Immagine del sequestro di dispositivi informatici nel caso Najafabadi

La custodia dei supporti informatici e le implicazioni legali per l'Iraniano

Il sequestro dei dispositivi informatici

Il 16 dicembre, durante l’arresto di Mohammad Abedini Najafabadi, ingegnere iraniano, le autorità italiane hanno sequestrato diversi dispositivi informatici, tra cui smartphone, tablet e chiavette USB. Questi supporti, custoditi in una cassaforte della Procura di Milano, contengono informazioni di grande interesse per gli Stati Uniti. La loro custodia solleva interrogativi sulle procedure legali e sulle possibili conseguenze diplomatiche tra Italia e Iran.
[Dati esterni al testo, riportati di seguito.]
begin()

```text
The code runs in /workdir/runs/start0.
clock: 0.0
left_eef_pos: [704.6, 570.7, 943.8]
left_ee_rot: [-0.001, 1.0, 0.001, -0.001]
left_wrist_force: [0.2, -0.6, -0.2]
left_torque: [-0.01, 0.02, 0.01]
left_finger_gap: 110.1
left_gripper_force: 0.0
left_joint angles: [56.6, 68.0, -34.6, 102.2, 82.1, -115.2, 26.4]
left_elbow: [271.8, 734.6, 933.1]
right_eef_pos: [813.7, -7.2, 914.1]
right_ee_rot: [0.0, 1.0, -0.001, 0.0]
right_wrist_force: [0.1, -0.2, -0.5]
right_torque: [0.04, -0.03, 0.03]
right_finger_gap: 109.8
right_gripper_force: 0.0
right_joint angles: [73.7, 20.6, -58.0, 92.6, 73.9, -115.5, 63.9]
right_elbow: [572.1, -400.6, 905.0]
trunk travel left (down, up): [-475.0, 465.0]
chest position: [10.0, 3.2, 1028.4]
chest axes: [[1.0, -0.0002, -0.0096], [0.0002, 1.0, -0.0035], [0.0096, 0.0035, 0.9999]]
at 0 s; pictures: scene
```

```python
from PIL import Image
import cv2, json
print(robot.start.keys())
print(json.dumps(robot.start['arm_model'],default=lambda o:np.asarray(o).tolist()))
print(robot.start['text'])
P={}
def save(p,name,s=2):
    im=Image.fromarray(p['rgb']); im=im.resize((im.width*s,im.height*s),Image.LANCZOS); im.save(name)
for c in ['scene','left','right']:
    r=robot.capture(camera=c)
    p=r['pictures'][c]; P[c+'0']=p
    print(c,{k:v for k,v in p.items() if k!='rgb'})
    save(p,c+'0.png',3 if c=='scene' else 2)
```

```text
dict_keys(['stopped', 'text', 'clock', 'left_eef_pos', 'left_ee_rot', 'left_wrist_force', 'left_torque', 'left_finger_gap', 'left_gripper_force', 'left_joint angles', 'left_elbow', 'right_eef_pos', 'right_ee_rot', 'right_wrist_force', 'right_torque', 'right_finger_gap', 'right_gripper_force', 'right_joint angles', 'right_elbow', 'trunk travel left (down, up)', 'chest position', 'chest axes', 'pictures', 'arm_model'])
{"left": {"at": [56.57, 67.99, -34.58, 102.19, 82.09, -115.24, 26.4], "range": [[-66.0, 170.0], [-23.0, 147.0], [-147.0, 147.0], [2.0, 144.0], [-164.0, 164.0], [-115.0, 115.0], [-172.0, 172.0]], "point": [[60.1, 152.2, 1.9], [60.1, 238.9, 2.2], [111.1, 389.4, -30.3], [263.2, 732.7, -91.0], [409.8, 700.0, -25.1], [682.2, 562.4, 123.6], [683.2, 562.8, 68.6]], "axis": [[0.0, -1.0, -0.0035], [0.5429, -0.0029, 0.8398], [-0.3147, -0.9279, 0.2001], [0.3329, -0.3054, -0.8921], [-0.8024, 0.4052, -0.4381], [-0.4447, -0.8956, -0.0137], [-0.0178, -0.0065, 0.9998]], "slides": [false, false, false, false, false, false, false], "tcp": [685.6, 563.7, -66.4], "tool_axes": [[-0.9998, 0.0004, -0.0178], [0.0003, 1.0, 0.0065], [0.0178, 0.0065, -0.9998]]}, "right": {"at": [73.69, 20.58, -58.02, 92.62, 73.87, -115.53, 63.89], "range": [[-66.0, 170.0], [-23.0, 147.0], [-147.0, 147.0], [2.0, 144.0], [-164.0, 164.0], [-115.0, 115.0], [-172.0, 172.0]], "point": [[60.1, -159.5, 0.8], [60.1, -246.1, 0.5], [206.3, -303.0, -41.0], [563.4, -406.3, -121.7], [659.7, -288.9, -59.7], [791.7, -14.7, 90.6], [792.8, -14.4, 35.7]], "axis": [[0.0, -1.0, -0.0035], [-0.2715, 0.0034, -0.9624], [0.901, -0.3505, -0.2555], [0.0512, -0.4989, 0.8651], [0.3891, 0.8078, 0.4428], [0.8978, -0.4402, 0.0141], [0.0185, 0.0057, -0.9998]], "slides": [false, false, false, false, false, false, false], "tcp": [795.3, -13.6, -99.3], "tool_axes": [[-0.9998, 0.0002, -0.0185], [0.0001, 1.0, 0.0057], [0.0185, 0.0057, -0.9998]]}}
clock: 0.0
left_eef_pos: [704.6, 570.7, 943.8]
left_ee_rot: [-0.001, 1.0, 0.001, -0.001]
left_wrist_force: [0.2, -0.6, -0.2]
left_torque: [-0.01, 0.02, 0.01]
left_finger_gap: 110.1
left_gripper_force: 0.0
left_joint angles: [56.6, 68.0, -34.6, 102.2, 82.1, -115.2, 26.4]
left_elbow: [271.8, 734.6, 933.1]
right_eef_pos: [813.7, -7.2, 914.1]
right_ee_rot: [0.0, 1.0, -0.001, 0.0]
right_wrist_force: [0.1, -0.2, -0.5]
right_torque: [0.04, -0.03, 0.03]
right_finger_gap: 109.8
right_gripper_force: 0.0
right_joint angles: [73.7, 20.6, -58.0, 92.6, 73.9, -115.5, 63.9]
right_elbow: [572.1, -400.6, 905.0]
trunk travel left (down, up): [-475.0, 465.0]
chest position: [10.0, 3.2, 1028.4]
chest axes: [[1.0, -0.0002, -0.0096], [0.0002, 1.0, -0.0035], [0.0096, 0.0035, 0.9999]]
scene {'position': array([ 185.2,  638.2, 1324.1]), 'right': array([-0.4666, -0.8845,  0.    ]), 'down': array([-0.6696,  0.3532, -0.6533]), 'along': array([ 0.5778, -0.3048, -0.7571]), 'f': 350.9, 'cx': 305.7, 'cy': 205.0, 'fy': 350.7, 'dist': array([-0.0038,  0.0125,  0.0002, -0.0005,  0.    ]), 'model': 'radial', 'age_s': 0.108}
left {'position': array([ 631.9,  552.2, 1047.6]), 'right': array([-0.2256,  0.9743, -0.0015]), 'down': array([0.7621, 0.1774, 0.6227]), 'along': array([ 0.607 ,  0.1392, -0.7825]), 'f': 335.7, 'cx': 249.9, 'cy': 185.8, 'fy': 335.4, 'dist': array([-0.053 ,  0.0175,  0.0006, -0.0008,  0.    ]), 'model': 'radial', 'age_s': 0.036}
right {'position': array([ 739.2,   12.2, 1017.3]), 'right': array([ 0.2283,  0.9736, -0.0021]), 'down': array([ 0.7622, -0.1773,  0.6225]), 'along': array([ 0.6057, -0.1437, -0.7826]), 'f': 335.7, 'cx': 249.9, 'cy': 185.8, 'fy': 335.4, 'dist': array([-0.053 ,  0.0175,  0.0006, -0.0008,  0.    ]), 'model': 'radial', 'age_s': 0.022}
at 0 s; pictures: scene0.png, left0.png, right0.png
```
Le implicazioni legali e diplomatiche

La liberazione di Abedini è avvenuta in un contesto complesso, dopo la scarcerazione della giornalista Cecilia Sala, detenuta in Iran per 21 giorni. Nonostante il rilascio, i dispositivi rimangono sotto sequestro e non è stata ancora presentata una richiesta di assistenza giudiziale. Questo potrebbe complicare ulteriormente le relazioni tra i due paesi, specialmente considerando che gli Stati Uniti hanno emesso un mandato di arresto internazionale nei confronti di Abedini, accusato di un ruolo chiave in un attentato in Giordania che ha causato la morte di tre soldati americani.

Il futuro dei dispositivi sequestrati

La Procura di Milano ha adottato una prassi che non prevede la comunicazione del sequestro né alla Corte né alla Procura Generale, il che spiega perché i dispositivi siano ancora negli uffici milanesi. Non è escluso che, in futuro, possano essere consegnati in copia via rogatoria, ma al momento non ci sono sviluppi concreti in tal senso. La situazione rimane in evoluzione e le autorità italiane dovranno valutare attentamente le implicazioni legali e diplomatiche di questo caso, che potrebbe avere ripercussioni significative sia a livello nazionale che internazionale.